We know Biden’s had the odd operation over the years, including after a brain aneurysm in 1988, but he may have gone under the knife a few more times than he admits. There is much speculation about how his hairline has changed, then changed back, a few times over the last three decades, for instance, and mutterings about just how smooth his skin looked by the time he hit the campaign trail ahead of the 2020 election. 

Experts believe Biden may have had a full facelift, an eye lift, a neck tuck, Botox injections, fillers, new teeth and as many as three hair transplants. That and a frequent splash of “man tan”. 

“You can tell that he’s had perhaps two or three hair transplants”, said Nadeem Uddin Khan, director of Harley Street Hair Clinic, when talking to The Telegraph last month. “I would wager that the first was done in the late Eighties, and wasn’t as refined, and he’s had at least one update. I think it could be a little more natural. Because of the nature of the design, it looks a little outdated – older methods would see hair in bigger clusters instead of more spread out. Now it’s a little more refined.” 
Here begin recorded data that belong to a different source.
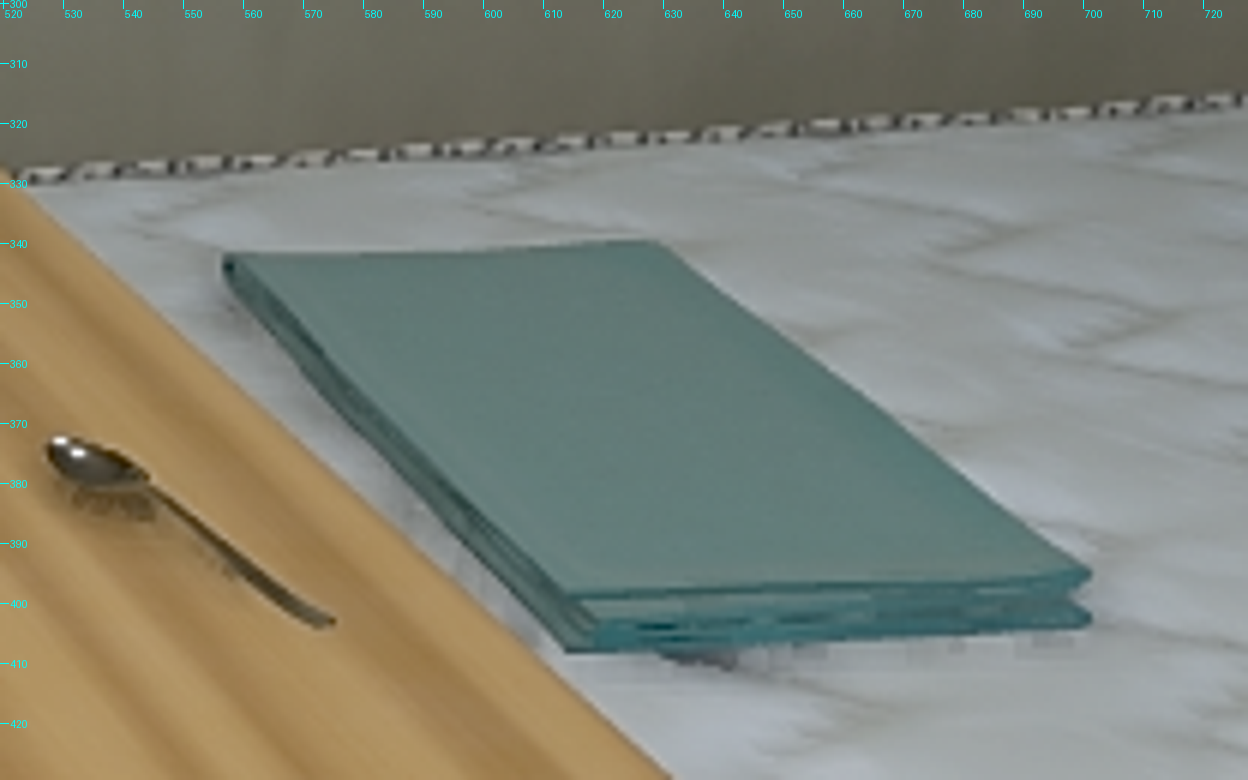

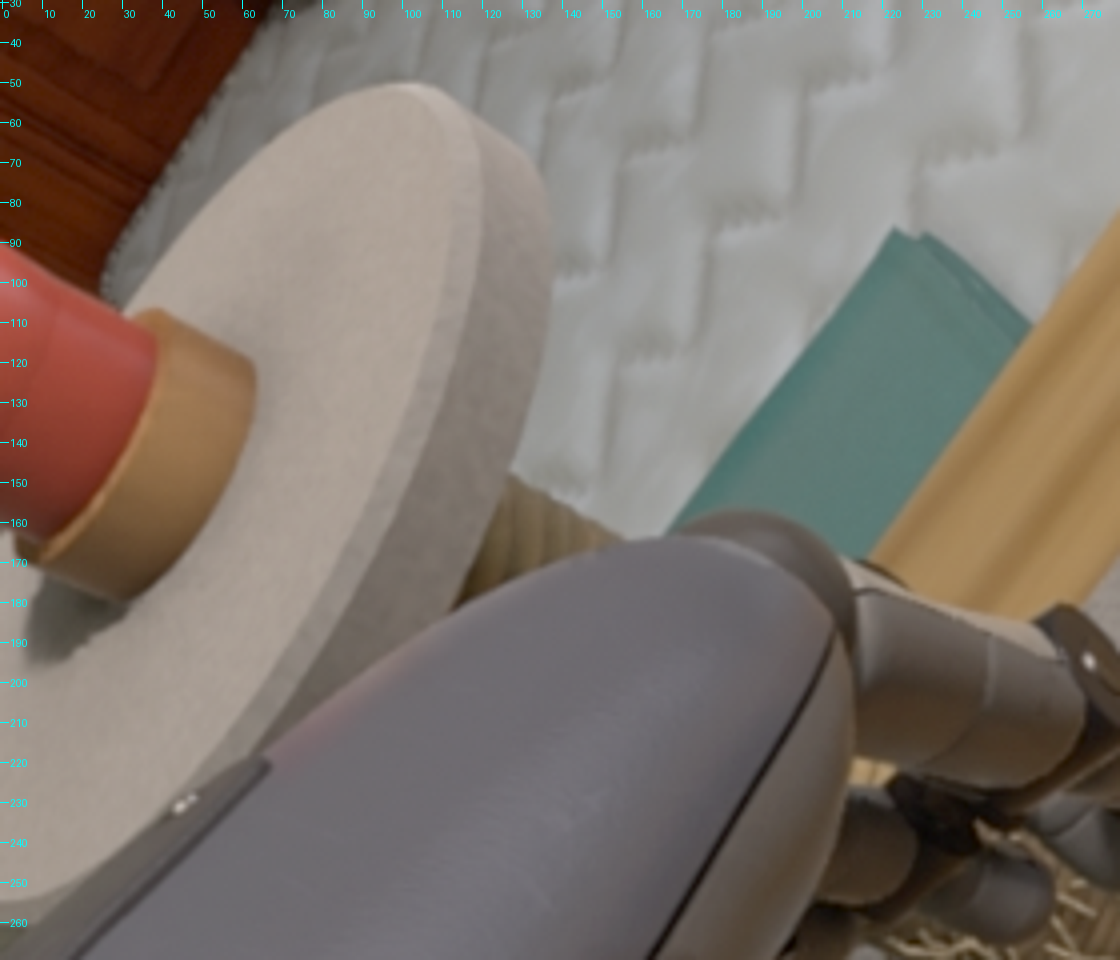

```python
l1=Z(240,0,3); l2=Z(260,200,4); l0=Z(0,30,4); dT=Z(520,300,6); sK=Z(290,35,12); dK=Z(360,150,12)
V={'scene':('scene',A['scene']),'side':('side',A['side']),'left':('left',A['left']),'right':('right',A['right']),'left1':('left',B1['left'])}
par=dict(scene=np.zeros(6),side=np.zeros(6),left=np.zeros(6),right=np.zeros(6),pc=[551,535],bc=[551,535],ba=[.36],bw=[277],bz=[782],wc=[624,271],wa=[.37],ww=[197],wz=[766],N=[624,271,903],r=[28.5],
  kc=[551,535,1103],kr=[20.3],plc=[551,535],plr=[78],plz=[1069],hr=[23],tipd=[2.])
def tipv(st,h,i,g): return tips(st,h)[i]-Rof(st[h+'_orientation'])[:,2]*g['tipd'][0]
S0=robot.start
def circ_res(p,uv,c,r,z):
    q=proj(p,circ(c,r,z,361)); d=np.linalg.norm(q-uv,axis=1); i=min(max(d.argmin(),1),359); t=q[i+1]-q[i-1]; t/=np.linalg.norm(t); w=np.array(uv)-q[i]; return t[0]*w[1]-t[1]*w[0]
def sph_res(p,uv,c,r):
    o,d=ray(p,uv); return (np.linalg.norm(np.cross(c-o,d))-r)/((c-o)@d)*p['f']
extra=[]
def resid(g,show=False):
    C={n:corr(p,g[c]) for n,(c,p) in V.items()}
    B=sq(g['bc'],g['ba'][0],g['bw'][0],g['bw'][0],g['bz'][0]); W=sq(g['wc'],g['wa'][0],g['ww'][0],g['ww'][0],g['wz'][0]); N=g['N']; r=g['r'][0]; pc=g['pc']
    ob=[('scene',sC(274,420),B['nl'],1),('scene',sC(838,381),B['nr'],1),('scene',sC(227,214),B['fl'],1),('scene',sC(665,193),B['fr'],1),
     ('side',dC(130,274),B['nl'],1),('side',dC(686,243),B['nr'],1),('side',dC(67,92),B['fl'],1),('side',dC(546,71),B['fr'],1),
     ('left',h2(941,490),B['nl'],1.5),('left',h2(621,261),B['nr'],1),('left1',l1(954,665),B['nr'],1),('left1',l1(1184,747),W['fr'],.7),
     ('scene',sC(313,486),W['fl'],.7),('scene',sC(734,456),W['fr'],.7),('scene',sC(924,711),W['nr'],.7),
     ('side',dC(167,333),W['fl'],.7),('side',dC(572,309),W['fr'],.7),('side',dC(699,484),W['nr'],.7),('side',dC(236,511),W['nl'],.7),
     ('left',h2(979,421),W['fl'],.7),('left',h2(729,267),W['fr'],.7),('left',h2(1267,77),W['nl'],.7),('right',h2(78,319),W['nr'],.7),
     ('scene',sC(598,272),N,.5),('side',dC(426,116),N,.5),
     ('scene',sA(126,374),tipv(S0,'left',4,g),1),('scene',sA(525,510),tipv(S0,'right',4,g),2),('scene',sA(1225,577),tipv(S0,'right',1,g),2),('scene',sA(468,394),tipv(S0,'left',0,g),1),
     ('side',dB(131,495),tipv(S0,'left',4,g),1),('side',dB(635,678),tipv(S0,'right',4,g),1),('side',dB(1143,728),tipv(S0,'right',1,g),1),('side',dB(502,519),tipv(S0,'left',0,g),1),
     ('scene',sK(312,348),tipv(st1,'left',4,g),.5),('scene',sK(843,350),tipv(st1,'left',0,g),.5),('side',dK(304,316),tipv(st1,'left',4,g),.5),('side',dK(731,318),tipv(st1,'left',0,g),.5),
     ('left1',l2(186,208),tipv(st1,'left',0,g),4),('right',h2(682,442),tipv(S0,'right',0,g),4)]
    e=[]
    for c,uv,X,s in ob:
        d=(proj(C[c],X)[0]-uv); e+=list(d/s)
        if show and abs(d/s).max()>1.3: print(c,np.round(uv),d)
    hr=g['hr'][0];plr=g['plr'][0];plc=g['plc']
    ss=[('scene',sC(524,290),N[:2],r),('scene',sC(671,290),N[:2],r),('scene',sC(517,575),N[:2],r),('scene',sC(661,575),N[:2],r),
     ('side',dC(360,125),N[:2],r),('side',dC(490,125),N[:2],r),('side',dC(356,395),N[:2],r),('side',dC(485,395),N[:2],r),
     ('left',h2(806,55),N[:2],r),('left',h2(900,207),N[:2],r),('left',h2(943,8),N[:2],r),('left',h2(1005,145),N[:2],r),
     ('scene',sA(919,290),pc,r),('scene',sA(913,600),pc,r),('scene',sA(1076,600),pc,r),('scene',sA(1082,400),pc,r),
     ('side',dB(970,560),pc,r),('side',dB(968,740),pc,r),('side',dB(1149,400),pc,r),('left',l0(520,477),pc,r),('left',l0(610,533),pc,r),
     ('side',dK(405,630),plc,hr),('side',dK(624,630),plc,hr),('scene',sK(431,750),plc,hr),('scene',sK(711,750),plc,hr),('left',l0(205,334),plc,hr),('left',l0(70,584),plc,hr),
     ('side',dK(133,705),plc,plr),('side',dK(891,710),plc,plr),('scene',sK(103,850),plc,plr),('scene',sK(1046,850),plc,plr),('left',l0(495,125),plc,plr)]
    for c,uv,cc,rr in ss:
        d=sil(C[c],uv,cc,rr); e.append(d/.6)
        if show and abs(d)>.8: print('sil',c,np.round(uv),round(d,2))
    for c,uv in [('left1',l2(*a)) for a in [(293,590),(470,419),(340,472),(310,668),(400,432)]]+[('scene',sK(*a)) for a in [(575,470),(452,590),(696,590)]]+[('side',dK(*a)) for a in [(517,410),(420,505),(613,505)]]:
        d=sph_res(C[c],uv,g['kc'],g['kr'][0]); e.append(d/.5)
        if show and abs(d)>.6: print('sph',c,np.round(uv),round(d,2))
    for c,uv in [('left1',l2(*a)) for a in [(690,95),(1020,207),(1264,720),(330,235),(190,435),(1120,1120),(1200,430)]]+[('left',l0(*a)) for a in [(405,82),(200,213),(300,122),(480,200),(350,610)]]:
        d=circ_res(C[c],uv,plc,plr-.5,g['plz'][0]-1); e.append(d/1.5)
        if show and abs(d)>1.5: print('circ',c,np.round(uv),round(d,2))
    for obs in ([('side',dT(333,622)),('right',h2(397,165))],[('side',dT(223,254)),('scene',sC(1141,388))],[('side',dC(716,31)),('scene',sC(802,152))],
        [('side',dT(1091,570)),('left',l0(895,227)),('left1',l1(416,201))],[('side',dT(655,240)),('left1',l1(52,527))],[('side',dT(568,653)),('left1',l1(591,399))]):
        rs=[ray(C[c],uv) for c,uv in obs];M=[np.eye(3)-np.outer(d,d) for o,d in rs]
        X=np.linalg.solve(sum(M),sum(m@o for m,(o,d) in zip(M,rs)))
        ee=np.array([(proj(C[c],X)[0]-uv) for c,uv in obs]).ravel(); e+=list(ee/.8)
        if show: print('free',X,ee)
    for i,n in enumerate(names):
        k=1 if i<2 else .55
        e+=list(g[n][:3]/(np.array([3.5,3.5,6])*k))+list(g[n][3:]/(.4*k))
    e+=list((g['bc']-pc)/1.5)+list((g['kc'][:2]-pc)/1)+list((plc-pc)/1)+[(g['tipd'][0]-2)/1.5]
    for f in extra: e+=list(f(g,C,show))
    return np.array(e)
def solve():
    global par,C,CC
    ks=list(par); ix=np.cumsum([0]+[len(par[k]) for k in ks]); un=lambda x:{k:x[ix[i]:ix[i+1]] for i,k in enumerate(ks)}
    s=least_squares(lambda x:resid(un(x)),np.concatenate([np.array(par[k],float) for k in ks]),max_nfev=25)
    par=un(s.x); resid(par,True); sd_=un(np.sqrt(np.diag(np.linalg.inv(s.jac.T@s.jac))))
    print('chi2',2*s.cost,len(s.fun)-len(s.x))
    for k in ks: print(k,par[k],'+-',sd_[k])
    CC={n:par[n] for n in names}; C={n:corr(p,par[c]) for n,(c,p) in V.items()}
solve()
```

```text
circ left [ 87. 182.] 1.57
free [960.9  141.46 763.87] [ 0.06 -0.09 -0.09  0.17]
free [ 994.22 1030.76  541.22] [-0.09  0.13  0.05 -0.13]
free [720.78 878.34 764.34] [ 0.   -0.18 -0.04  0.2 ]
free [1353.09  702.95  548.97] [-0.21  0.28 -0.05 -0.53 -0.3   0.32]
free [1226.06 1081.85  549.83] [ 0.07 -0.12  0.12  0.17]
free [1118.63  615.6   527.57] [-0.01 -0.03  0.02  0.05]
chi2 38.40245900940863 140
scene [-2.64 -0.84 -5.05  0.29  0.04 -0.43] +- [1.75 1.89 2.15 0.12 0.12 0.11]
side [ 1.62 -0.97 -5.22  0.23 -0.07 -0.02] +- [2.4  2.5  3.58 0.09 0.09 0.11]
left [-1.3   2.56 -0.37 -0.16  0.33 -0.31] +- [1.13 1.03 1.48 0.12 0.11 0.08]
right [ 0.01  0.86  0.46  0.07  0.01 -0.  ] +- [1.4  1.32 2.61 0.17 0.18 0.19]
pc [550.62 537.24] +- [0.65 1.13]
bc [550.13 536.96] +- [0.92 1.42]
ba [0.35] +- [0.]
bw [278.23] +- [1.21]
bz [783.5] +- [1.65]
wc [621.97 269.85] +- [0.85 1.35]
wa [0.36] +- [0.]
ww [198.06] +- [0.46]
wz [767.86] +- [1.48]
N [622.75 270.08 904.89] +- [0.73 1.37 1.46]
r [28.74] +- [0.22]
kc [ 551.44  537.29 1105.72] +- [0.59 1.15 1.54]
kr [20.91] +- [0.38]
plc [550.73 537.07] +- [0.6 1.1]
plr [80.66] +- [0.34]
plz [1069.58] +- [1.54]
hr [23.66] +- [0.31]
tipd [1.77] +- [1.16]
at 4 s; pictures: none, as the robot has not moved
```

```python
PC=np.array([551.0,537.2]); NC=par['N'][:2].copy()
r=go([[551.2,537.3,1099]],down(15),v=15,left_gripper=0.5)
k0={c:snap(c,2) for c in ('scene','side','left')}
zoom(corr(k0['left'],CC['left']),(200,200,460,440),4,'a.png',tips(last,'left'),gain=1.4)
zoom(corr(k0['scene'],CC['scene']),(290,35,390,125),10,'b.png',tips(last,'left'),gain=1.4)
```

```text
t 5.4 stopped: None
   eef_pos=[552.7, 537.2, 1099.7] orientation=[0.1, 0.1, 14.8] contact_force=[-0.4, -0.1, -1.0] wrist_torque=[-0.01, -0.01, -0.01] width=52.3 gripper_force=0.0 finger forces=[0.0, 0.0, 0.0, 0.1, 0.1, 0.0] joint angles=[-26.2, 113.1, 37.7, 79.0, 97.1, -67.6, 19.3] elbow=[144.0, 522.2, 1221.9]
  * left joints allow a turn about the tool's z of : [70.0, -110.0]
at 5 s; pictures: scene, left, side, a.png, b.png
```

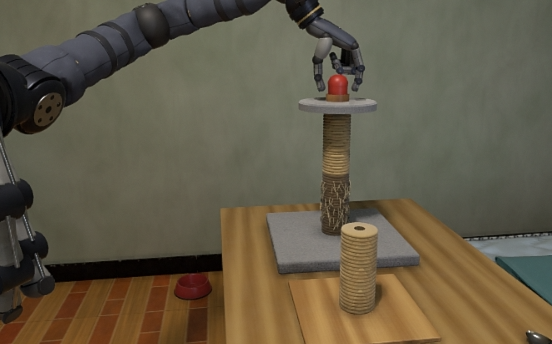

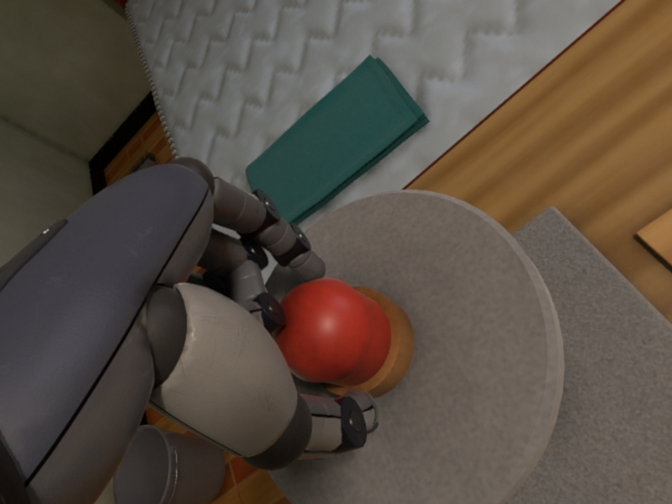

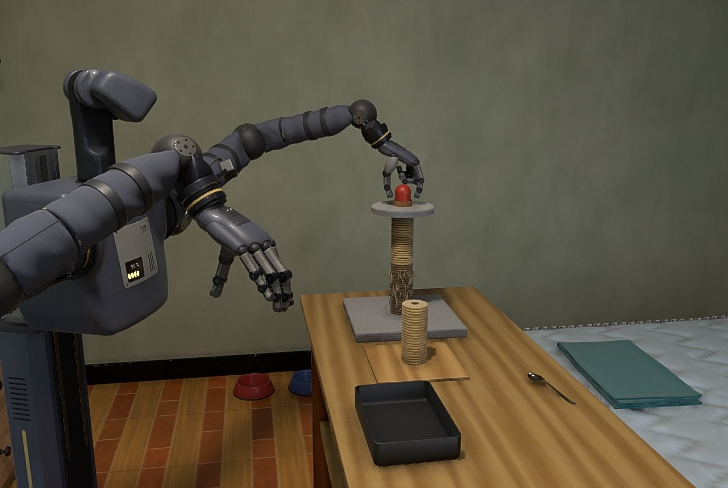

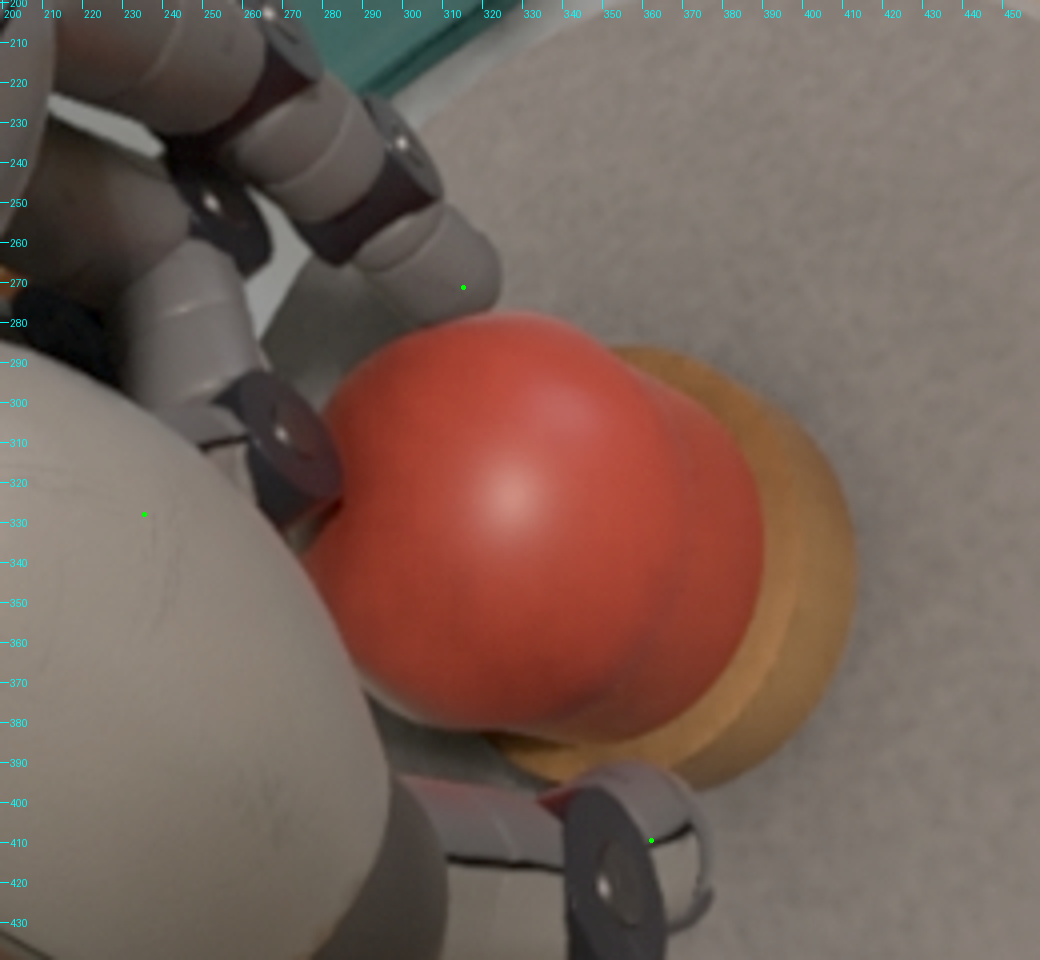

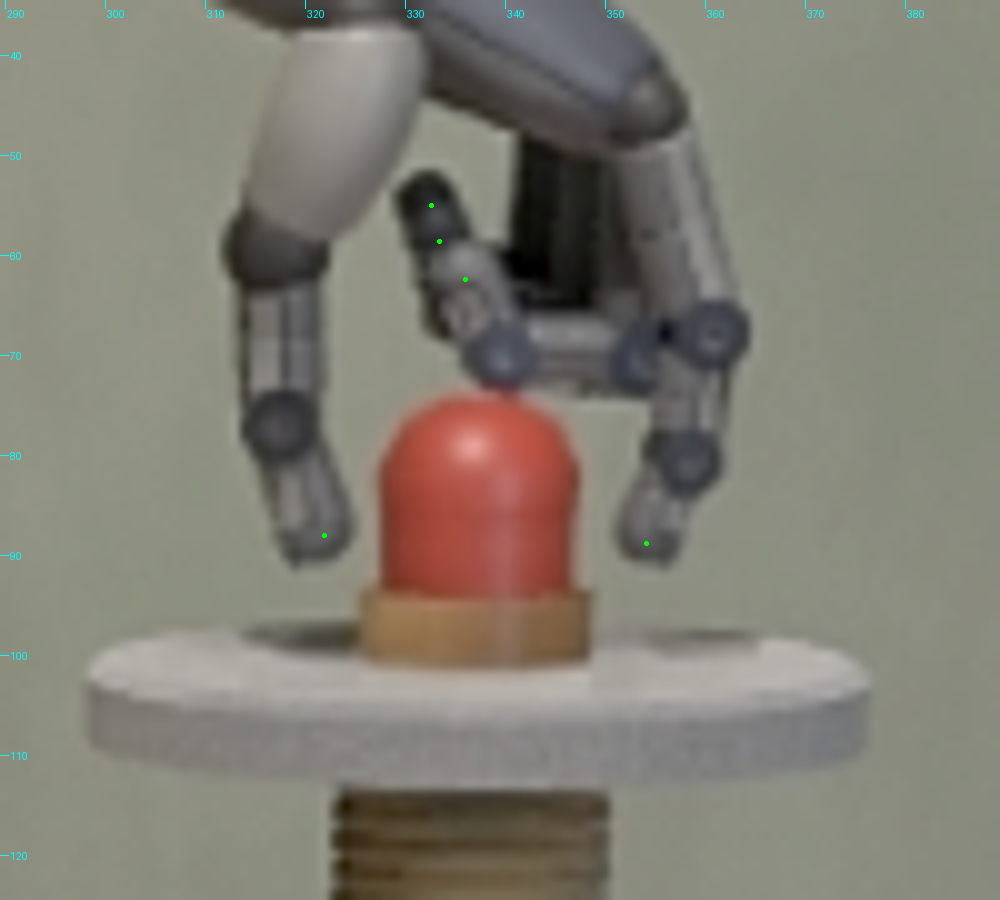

Add all that to the fitness regime and very fine well-cut suits and Biden can look decades younger.

And the rest

Gray “would love to know what supplements Biden’s on”, which he means out of genuine curiosity rather than any conspiratorial suggestion he’s doping (as Trump seemed to be saying before the election). A good mix of multivits is helpful for anyone in their 70s, he says. 

So too, of course, is a healthy diet. Biden, a lifelong ice cream and pasta fan, has his calorie intake monitored for him in high office. It comes back to that other thing, which can help so much with staying fit for longer. What was it, again? Oh yes, money.

“Biden’s fortunate – he’s got the income, the finances to be able to take a trainer and have somebody with him every day, so he’s able to put aside some time that’ll give him the necessary energy and strength to get him through the long days,” Gray says. 

But, he says, in taking one of the world’s toughest jobs at almost 80, Biden is “the poster boy” for anybody middle-aged or older hoping to keep working. Like Boris Johnson. “Yep, he had a trainer for a minute, didn’t he? He could definitely work a bit harder, and that would give him a little bit of longevity, like Joe.”